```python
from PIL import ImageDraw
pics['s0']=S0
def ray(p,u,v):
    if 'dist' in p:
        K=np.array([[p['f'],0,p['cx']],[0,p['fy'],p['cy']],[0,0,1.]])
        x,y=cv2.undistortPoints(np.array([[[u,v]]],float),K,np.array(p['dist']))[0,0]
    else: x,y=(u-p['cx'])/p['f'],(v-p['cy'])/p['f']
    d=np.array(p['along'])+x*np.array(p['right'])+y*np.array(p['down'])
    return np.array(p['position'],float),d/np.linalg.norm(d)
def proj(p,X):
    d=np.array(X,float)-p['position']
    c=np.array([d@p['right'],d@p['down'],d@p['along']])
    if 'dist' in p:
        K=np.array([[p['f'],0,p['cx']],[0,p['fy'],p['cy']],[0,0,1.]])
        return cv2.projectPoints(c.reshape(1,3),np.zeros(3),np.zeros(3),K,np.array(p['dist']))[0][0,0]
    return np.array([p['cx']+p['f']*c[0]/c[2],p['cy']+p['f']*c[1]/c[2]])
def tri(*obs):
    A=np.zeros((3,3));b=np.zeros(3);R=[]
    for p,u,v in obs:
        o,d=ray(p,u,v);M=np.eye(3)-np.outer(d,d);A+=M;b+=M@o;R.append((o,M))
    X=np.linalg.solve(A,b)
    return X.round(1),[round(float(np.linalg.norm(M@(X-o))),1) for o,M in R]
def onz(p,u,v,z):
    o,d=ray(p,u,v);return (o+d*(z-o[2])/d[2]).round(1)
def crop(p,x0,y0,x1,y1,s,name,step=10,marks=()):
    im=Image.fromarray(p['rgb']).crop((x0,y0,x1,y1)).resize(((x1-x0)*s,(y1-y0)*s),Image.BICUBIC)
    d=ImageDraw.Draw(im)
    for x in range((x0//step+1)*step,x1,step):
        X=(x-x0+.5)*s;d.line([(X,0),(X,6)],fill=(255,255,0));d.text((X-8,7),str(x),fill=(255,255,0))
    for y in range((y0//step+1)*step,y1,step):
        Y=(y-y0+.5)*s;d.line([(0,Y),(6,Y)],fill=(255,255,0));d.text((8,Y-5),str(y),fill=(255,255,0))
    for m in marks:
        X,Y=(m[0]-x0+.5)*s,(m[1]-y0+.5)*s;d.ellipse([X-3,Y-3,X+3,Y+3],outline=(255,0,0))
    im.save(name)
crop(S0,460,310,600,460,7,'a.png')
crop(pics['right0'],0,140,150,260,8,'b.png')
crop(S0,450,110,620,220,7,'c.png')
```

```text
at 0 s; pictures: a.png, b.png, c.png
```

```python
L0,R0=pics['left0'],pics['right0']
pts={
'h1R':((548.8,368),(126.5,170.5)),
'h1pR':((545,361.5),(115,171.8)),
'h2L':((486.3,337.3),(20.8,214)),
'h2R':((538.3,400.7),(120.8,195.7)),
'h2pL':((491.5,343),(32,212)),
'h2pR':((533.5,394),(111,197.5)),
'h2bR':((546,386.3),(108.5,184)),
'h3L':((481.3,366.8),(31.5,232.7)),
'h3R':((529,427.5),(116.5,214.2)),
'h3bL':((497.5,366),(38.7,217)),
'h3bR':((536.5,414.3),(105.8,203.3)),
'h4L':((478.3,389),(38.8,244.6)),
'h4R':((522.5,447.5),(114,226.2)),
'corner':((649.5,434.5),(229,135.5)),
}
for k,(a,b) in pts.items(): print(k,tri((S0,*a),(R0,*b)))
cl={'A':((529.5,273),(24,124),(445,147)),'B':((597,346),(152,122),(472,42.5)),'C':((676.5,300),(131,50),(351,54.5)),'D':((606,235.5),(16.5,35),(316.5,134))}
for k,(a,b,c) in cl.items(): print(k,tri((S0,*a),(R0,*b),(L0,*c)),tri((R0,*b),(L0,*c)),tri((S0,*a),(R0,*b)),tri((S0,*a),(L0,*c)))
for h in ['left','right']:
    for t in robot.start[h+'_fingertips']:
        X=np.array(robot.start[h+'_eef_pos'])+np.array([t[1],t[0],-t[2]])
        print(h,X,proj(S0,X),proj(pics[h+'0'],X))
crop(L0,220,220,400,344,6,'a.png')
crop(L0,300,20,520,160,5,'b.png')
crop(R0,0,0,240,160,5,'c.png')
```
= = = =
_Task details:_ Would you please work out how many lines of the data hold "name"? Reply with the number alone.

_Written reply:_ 2